A dreadful feeling of hopelessness, a sense of having destroyed something that could have been truly special,
really wonderful, was creeping over her like some slow cancer. It was working its way thorough her body, reaching up to her heart—her soul—and eating away at it, shattering it for ever.

Because that was when she realised, when she knew without any sort of doubt and with a terrible, tearing sense of devastation, that she still loved Pietro. That she had never stopped loving him. In spite of everything. And she feared that somewhere along the line she had taken an appallingly wrong turning, but she had no idea where.

‘Pietro—' But he was turning away from her, fastening his shirt, pulling his belt tight at his wait. The way he stamped his feet into his boots spoke so eloquently of his determination, his rejection of her.

‘I'm leaving now.' It was a stark declaration, blunt and non-negotiable. And she couldn't think of a way to stop him. She couldn't begin to understand just how things had gone so terribly wrong so fast.

‘But what can I do? How will I…?'

‘My chauffeur will come and collect you. Take you to the airport.'

‘Can't you?' At least on the journey there they might have a chance to talk. She might be able to get through to him when now he was totally closed off to her.
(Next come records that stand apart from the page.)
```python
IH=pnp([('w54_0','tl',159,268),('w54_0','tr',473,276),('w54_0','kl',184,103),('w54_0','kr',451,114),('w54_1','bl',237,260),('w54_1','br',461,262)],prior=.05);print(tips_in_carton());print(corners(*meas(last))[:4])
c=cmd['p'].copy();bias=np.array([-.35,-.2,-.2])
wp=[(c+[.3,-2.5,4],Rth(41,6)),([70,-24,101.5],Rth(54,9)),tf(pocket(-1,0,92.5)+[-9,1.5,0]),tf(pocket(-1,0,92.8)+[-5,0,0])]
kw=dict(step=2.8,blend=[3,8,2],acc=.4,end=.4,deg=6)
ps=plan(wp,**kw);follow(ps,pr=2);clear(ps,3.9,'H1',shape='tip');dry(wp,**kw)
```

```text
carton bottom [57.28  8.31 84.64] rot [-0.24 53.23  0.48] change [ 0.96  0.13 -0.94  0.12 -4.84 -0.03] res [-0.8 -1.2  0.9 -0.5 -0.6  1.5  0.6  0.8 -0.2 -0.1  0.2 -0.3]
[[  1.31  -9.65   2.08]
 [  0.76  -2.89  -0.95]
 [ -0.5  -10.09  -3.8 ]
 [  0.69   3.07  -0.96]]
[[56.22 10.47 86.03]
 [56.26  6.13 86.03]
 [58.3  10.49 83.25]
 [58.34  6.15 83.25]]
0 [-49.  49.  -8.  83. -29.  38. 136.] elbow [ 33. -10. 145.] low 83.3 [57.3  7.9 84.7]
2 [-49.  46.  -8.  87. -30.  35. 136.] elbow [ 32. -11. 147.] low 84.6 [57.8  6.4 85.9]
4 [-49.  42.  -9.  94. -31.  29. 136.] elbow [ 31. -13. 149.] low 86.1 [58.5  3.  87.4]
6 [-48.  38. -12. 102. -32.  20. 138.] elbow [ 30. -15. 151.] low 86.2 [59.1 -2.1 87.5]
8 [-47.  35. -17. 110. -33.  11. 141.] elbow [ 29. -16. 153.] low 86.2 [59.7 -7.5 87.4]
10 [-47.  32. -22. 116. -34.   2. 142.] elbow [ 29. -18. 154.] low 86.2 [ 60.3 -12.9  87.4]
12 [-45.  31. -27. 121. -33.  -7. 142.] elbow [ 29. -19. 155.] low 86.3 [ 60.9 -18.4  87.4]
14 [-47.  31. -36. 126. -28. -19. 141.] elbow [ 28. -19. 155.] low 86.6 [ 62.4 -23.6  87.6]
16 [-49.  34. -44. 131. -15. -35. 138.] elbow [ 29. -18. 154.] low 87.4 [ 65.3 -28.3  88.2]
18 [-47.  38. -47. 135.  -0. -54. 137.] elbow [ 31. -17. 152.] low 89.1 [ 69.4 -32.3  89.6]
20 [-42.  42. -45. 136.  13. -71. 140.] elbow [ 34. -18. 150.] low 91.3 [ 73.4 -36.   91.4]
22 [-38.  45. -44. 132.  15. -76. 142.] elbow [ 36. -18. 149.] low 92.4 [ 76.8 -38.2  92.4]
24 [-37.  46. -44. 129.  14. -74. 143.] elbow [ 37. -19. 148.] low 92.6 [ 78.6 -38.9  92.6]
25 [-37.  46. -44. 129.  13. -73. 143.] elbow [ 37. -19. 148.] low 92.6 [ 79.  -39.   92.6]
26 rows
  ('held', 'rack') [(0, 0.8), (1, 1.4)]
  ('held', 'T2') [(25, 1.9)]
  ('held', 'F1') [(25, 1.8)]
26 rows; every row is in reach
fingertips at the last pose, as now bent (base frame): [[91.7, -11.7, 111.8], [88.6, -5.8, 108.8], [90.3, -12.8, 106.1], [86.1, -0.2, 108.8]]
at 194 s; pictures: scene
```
The look he turned on her seared her from head to toe, the blazing ferocity of his rejection threatening to reduce her to pile of crumbled ash right where she stood.

‘I cannot bear to be in the same room as you any more, let alone in the confines of the car.'

His hand came up in front of him, fingers bent into a claw-like shape. At first it looked like a defensive gesture, but then he let those clenched fingers close together. This time it seemed as if he was thinking of crushing something, needing to obliterate it from his life, from his mind. Seeing
it, Marina felt bitter tears burn at the back of her eyes at the thought of what she had done. Yet she still didn't know how she had done it, only that she had blundered desperately and blindly.

‘Just tell me…'

‘There is nothing to tell,' Pietro continued, obviously fighting for the command of himself he wanted. ‘You were right. It is better to end it now—sharp, clean. My driver will take you to the airport. The jet will be waiting for you there.'

And that was almost too much.

‘But I don't need the jet.'

‘You will take my plane,' he told her, every inch of the control he had aimed for now securely slammed into place, and every bit of him closed off from her. ‘It is the quickest way to get you back home.'

He wanted her out of his life as fast and as securely as possible. He didn't have to say it. The thoughts were stamped onto his face, etched in the lines scored from his nose to his mouth, blazing in his eyes.

‘I'll take the plane.'

His only response was a silent nod. He slid the phone back into his pocket and headed for the door.